The Forest Department evacuated its guard posts inside the parks, and the WCS office in Puta-O remains shuttered.
“Following the community demonstrations, it was clear that consent was not forthcoming and WCS restricted its activities,” said Rob Tizard, who has served as technical adviser to WCS Myanmar since 2006. “We continue to hold an open discussion with local leaders,” he added.
Min Jeong Kim, UNESCO Myanmar Head of Office since early 2017, said she found a silver lining in the fallout over the nomination, in that it helped bring issues into the open. “It was perhaps not what we had hoped for,” she said, “But in the end, with the community coming up and strongly [conveying] how they wanted to manage the site, and how they wanted to have more say in what was going to happen to the place where they live and are actively engaged, I think was a positive outcome.”
“That’s what’s supposed to happen according to UNESCO’s policy on Free Prior Informed Consent and respecting the rights of indigenous people. It was absolutely normal for these issues to be raised, and for the government to respond, for there to be dialogue and a proper process of FPIC going on before any final decision was taken,” she added.
With the UNESCO nomination indefinitely suspended and the Forest Department and WCS expelled more than a year ago, the question remains whether the communities, the Forest Department and conservation groups can find common ground. Mongabay’s interviews with local Rawang revealed a cautious interest in coming together under certain conditions.
Hpong Ri Minn said that in the face of commercial interest, communities may need outside support to protect forest resources. “Forest items have gradually become valuable. In the long term, there will be resource trafficking and the trees will be cut down. [Communities] might be able to control it for the moment, but there will be difficulties the in long term,” he said.
At the same time, he emphasized that conservation efforts must incorporate local inputs and value customary practices. “The Forest Department should welcome the participation of communities and work together with them,” he told Mongabay. “The public welcomes any organization doing environmental conservation, but it must find methods which do not create any difficulty for the community.” To do this, he said, they should only make promises they could fulfill, and not impose regulations that infringe on local livelihoods.
Phong Phong also welcomed engagement with the Forest Department and conservation groups, as long as communities could lead the conservation process. “If [the Forest Department] allows people who live in the park to manage it, there will be a greater chance to succeed,” he said, adding that the Forest Department and conservation groups must first “explain and show the people who are living on this land about the methods, and then cooperate with communities in the conservation process.”

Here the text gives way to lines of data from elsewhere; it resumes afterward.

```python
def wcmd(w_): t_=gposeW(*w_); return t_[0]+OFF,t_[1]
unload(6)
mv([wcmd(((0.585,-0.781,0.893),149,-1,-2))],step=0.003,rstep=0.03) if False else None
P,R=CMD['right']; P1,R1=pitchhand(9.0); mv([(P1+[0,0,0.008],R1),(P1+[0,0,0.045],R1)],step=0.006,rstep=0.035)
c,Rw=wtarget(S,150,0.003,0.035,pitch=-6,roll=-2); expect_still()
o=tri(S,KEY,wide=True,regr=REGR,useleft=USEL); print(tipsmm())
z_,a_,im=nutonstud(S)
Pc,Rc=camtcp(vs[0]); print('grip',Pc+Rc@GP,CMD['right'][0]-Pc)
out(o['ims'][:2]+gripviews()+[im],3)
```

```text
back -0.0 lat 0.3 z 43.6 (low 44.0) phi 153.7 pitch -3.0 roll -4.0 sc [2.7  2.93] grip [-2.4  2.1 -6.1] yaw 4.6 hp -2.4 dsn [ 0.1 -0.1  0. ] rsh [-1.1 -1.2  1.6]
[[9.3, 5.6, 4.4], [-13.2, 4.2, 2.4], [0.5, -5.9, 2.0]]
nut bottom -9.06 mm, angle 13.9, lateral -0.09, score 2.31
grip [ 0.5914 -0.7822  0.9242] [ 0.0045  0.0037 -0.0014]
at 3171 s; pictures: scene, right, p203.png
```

U Thein Aung of the Forest Department seemed open to engagement as well. He told Mongabay that if Rawang communities accepted it, he hoped to organize training sessions on biodiversity conservation and sustainable livelihoods. “Most of the people rely on natural resources for their livelihood. They do not like legal prohibitions,” he said. “I think if most people could manage their livelihoods, no one would go hunting or poaching.”
“The answer is community collaboration,” said Ram Seng. “Local communities should have equal rights to manage [the forest]. [The Forest Department] should respect communities and value their ways of conservation … To conserve this area, the best solution is to allow the community to manage it as they used to do with technical support from organizations.”
“Only locals know when a forest deer gives birth, whether a plant is edible, and when is the right time to cut a tree,” he said. “From generation to generation, we have been conserving nature. Communities should manage [the forest], because we are the ones who know it best.”